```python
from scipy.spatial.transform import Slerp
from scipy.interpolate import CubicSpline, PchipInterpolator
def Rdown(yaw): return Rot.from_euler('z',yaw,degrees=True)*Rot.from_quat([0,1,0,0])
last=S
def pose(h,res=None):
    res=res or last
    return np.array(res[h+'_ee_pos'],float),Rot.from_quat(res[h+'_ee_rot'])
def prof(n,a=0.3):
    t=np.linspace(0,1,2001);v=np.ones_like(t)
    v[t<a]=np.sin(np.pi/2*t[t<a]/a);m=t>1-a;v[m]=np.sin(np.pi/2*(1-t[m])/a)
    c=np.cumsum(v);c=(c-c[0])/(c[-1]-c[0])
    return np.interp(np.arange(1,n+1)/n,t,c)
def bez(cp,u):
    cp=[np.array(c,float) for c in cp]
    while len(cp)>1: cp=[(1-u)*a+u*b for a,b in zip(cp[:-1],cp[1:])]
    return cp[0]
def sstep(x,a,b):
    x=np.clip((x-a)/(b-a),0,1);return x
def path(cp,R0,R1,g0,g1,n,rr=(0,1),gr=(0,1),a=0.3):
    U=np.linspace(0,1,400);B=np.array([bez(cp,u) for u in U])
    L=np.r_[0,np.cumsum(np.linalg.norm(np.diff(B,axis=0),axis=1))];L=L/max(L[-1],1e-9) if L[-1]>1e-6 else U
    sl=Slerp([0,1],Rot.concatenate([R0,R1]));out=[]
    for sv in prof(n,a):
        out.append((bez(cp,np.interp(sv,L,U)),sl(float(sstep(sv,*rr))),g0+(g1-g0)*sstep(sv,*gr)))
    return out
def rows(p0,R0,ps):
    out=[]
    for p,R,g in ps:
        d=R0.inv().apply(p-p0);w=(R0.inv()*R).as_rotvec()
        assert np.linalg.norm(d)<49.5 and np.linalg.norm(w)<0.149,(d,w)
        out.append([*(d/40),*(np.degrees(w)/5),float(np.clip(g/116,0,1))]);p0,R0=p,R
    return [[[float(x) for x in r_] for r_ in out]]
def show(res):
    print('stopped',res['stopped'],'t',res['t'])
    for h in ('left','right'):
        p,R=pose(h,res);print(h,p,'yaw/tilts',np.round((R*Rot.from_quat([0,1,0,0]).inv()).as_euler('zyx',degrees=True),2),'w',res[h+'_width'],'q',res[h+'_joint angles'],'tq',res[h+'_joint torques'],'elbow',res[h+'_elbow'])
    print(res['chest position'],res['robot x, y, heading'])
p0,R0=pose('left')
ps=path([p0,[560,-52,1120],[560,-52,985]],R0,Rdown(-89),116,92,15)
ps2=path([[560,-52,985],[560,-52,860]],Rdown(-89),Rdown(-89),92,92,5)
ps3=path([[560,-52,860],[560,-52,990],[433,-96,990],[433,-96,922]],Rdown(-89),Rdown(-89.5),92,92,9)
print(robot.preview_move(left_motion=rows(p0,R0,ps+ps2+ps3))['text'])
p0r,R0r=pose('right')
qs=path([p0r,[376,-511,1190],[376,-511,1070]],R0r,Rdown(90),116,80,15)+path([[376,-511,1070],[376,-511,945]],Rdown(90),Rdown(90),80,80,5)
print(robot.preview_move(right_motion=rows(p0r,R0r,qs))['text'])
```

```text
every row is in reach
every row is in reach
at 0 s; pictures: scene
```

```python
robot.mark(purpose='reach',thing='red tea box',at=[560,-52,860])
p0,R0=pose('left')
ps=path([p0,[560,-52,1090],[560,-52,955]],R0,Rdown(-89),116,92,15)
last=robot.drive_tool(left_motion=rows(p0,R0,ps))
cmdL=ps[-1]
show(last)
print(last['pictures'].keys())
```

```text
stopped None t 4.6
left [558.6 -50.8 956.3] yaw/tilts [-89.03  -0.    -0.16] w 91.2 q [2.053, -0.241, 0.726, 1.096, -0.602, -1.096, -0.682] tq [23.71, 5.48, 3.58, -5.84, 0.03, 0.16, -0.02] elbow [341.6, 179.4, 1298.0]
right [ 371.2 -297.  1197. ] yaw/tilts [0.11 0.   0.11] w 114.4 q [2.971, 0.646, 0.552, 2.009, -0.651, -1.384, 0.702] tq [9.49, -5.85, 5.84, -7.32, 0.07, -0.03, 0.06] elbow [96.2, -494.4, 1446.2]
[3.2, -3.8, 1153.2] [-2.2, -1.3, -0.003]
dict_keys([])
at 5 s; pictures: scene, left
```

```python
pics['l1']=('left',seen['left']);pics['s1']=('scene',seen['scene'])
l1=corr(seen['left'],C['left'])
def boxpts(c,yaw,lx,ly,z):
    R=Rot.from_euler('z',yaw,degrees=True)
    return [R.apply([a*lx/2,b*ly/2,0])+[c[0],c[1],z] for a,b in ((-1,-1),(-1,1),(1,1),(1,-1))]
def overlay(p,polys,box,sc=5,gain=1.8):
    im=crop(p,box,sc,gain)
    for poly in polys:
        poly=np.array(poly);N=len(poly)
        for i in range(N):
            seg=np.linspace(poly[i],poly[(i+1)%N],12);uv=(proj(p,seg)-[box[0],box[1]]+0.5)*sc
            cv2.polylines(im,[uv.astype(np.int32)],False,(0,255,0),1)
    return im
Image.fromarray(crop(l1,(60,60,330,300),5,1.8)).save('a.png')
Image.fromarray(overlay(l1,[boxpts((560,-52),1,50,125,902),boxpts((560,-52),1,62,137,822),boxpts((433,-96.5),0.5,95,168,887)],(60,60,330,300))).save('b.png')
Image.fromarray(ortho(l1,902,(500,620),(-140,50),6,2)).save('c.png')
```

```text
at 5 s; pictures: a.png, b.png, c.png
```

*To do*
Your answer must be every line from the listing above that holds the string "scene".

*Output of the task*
at 0 s; pictures: scene
at 5 s; pictures: scene, left
pics['l1']=('left',seen['left']);pics['s1']=('scene',seen['scene'])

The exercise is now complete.